Metabonomics analysis of liver in rats administered with chronic low-dose acrylamide
Published in Xenobiotica, 2020
Yanli Liu, Ruijuan Wang, Kai Zheng, Youwei Xin, Siqi Jia, Xiujuan Zhao
Our previous metabonomics analysis of rat urine suggested that exposure to AA caused liver damage in rats (Shi et al., 2017), but the mechanism of AA-induced effects on the liver are still unclear.

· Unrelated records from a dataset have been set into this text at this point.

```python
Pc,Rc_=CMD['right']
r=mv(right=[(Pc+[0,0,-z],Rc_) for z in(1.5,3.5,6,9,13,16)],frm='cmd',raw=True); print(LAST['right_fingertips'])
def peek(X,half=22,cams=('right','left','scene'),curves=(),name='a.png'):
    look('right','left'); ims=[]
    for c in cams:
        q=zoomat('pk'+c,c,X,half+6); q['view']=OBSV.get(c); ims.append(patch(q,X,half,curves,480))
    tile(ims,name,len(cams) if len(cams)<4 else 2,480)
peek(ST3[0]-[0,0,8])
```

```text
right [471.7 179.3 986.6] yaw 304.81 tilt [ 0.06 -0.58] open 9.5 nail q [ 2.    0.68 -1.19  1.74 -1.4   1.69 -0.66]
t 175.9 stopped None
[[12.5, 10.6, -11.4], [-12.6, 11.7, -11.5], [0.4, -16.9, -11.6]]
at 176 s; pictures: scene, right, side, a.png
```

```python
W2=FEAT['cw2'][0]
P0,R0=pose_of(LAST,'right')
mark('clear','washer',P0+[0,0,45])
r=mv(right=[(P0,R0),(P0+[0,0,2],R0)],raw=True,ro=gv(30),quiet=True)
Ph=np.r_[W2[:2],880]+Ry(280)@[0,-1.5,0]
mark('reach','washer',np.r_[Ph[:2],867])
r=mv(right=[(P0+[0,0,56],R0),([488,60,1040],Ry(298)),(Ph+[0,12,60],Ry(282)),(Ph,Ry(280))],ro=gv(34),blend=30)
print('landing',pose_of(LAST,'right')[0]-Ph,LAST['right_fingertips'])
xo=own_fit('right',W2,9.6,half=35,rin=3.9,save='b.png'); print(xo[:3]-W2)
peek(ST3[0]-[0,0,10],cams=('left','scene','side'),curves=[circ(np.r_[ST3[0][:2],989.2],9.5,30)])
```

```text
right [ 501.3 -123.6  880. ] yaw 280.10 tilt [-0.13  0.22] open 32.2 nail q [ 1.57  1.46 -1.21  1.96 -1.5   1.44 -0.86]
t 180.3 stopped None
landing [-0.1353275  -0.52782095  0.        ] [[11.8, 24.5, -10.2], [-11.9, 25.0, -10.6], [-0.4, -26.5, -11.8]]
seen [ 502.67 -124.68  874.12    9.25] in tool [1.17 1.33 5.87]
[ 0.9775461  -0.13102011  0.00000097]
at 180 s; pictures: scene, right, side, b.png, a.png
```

No observed adverse effect level (NOAEL) is defined as “the highest level of continual exposure to a chemical that causes no significant adverse effect on the morphology, biochemistry, functional capacity, growth, development or life span of individuals of the target species used in the study”, which is obtained using traditional toxicology methods (Du et al., 2013; van Ravenzwaay et al., 2014). It was reported by the JECFA at its 72th meeting that the NOAEL of AA for a non-carcinogenic end-point was 0.2 mg/kg bw per day. This end-point was based on the induction of morphological nerve changes in rats following administration of AA in drinking-water for 90 days (WHO, 2010). In view of the characteristic advantages of metabonomics, a liver metabonomics study was performed using ultraperformance liquid chromatography–mass spectrometry (UPLC-MS) combined with multivariate statistics, including principal components analysis (PCA) and partial least squares-discriminant analysis (PLS-DA), to investigate whether chronic exposure to AA at NOAEL (WHO, 2010) can induce toxicity in rat liver at the body metabolism level. At the same time, we utilized UPLC-MS metabonomics platform to identify AA-induced metabolic signatures of liver in rats and explore the mechanism of the effects. Furthermore, liver histopathology examination and anti-oxidation indices were conducted to verify the results of metabonomics.